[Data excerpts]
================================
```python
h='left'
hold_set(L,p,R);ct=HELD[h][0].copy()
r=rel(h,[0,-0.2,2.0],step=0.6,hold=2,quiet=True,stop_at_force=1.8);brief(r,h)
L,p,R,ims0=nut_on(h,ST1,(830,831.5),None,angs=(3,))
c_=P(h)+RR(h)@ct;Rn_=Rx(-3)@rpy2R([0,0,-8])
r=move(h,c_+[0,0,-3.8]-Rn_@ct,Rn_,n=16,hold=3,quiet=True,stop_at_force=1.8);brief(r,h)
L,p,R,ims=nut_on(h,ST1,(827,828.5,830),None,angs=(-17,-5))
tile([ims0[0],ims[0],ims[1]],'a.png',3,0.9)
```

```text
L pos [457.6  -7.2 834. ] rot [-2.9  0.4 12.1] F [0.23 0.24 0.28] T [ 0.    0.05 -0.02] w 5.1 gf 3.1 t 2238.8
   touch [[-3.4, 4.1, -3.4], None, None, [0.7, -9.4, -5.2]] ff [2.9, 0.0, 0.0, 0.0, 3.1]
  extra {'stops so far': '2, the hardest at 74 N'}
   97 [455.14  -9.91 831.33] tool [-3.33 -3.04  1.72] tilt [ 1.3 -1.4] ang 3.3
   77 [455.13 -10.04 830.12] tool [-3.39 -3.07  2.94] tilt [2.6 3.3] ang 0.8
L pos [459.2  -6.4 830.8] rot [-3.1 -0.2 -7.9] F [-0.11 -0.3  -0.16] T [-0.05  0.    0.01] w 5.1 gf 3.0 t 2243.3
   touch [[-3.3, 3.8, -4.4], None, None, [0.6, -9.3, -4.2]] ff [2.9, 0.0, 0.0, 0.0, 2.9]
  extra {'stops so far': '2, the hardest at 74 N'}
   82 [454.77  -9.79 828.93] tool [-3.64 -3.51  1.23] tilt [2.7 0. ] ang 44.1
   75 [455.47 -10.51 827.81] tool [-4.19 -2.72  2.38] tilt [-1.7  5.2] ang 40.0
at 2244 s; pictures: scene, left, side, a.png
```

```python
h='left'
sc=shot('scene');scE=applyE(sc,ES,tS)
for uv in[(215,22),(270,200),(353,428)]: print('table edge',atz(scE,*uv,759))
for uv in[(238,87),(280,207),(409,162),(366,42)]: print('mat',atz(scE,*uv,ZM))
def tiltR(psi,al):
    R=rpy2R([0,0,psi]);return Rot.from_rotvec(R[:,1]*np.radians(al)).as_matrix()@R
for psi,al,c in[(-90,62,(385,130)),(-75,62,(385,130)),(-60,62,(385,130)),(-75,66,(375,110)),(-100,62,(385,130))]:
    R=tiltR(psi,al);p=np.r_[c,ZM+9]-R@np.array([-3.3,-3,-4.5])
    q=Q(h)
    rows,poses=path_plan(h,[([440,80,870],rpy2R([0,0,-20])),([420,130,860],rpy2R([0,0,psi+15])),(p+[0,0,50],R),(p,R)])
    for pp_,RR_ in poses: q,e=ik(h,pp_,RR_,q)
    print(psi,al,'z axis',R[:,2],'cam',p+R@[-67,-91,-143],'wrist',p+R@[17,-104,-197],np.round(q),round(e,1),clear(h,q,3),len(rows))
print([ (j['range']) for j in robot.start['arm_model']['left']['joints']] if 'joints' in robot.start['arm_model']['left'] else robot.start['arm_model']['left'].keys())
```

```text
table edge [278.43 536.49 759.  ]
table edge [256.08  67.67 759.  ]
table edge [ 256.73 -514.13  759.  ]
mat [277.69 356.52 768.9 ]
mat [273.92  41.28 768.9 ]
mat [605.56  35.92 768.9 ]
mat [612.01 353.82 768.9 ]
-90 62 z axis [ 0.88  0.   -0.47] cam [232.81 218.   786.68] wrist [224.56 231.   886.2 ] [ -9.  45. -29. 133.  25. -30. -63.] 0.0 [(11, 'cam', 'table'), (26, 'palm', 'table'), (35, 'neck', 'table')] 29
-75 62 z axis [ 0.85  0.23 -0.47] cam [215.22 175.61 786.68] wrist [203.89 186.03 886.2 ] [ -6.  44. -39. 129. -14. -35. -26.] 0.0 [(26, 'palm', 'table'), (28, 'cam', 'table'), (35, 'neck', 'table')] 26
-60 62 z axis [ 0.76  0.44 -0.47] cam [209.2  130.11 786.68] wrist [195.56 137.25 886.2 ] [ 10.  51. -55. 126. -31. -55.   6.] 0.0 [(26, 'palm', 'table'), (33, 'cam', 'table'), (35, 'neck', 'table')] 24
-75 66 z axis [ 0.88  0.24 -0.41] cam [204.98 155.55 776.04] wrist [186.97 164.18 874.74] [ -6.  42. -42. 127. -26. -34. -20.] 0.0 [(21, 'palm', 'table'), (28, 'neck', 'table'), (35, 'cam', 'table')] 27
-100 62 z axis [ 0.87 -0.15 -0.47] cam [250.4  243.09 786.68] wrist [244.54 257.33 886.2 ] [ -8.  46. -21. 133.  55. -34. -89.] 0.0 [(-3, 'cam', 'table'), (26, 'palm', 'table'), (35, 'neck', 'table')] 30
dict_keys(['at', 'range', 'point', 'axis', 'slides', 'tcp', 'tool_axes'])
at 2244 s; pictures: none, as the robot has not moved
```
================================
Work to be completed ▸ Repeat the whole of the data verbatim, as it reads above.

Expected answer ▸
```python
h='left'
hold_set(L,p,R);ct=HELD[h][0].copy()
r=rel(h,[0,-0.2,2.0],step=0.6,hold=2,quiet=True,stop_at_force=1.8);brief(r,h)
L,p,R,ims0=nut_on(h,ST1,(830,831.5),None,angs=(3,))
c_=P(h)+RR(h)@ct;Rn_=Rx(-3)@rpy2R([0,0,-8])
r=move(h,c_+[0,0,-3.8]-Rn_@ct,Rn_,n=16,hold=3,quiet=True,stop_at_force=1.8);brief(r,h)
L,p,R,ims=nut_on(h,ST1,(827,828.5,830),None,angs=(-17,-5))
tile([ims0[0],ims[0],ims[1]],'a.png',3,0.9)
```

```text
L pos [457.6  -7.2 834. ] rot [-2.9  0.4 12.1] F [0.23 0.24 0.28] T [ 0.    0.05 -0.02] w 5.1 gf 3.1 t 2238.8
   touch [[-3.4, 4.1, -3.4], None, None, [0.7, -9.4, -5.2]] ff [2.9, 0.0, 0.0, 0.0, 3.1]
  extra {'stops so far': '2, the hardest at 74 N'}
   97 [455.14  -9.91 831.33] tool [-3.33 -3.04  1.72] tilt [ 1.3 -1.4] ang 3.3
   77 [455.13 -10.04 830.12] tool [-3.39 -3.07  2.94] tilt [2.6 3.3] ang 0.8
L pos [459.2  -6.4 830.8] rot [-3.1 -0.2 -7.9] F [-0.11 -0.3  -0.16] T [-0.05  0.    0.01] w 5.1 gf 3.0 t 2243.3
   touch [[-3.3, 3.8, -4.4], None, None, [0.6, -9.3, -4.2]] ff [2.9, 0.0, 0.0, 0.0, 2.9]
  extra {'stops so far': '2, the hardest at 74 N'}
   82 [454.77  -9.79 828.93] tool [-3.64 -3.51  1.23] tilt [2.7 0. ] ang 44.1
   75 [455.47 -10.51 827.81] tool [-4.19 -2.72  2.38] tilt [-1.7  5.2] ang 40.0
at 2244 s; pictures: scene, left, side, a.png
```

```python
h='left'
sc=shot('scene');scE=applyE(sc,ES,tS)
for uv in[(215,22),(270,200),(353,428)]: print('table edge',atz(scE,*uv,759))
for uv in[(238,87),(280,207),(409,162),(366,42)]: print('mat',atz(scE,*uv,ZM))
def tiltR(psi,al):
    R=rpy2R([0,0,psi]);return Rot.from_rotvec(R[:,1]*np.radians(al)).as_matrix()@R
for psi,al,c in[(-90,62,(385,130)),(-75,62,(385,130)),(-60,62,(385,130)),(-75,66,(375,110)),(-100,62,(385,130))]:
    R=tiltR(psi,al);p=np.r_[c,ZM+9]-R@np.array([-3.3,-3,-4.5])
    q=Q(h)
    rows,poses=path_plan(h,[([440,80,870],rpy2R([0,0,-20])),([420,130,860],rpy2R([0,0,psi+15])),(p+[0,0,50],R),(p,R)])
    for pp_,RR_ in poses: q,e=ik(h,pp_,RR_,q)
    print(psi,al,'z axis',R[:,2],'cam',p+R@[-67,-91,-143],'wrist',p+R@[17,-104,-197],np.round(q),round(e,1),clear(h,q,3),len(rows))
print([ (j['range']) for j in robot.start['arm_model']['left']['joints']] if 'joints' in robot.start['arm_model']['left'] else robot.start['arm_model']['left'].keys())
```

```text
table edge [278.43 536.49 759.  ]
table edge [256.08  67.67 759.  ]
table edge [ 256.73 -514.13  759.  ]
mat [277.69 356.52 768.9 ]
mat [273.92  41.28 768.9 ]
mat [605.56  35.92 768.9 ]
mat [612.01 353.82 768.9 ]
-90 62 z axis [ 0.88  0.   -0.47] cam [232.81 218.   786.68] wrist [224.56 231.   886.2 ] [ -9.  45. -29. 133.  25. -30. -63.] 0.0 [(11, 'cam', 'table'), (26, 'palm', 'table'), (35, 'neck', 'table')] 29
-75 62 z axis [ 0.85  0.23 -0.47] cam [215.22 175.61 786.68] wrist [203.89 186.03 886.2 ] [ -6.  44. -39. 129. -14. -35. -26.] 0.0 [(26, 'palm', 'table'), (28, 'cam', 'table'), (35, 'neck', 'table')] 26
-60 62 z axis [ 0.76  0.44 -0.47] cam [209.2  130.11 786.68] wrist [195.56 137.25 886.2 ] [ 10.  51. -55. 126. -31. -55.   6.] 0.0 [(26, 'palm', 'table'), (33, 'cam', 'table'), (35, 'neck', 'table')] 24
-75 66 z axis [ 0.88  0.24 -0.41] cam [204.98 155.55 776.04] wrist [186.97 164.18 874.74] [ -6.  42. -42. 127. -26. -34. -20.] 0.0 [(21, 'palm', 'table'), (28, 'neck', 'table'), (35, 'cam', 'table')] 27
-100 62 z axis [ 0.87 -0.15 -0.47] cam [250.4  243.09 786.68] wrist [244.54 257.33 886.2 ] [ -8.  46. -21. 133.  55. -34. -89.] 0.0 [(-3, 'cam', 'table'), (26, 'palm', 'table'), (35, 'neck', 'table')] 30
dict_keys(['at', 'range', 'point', 'axis', 'slides', 'tcp', 'tool_axes'])
at 2244 s; pictures: none, as the robot has not moved
```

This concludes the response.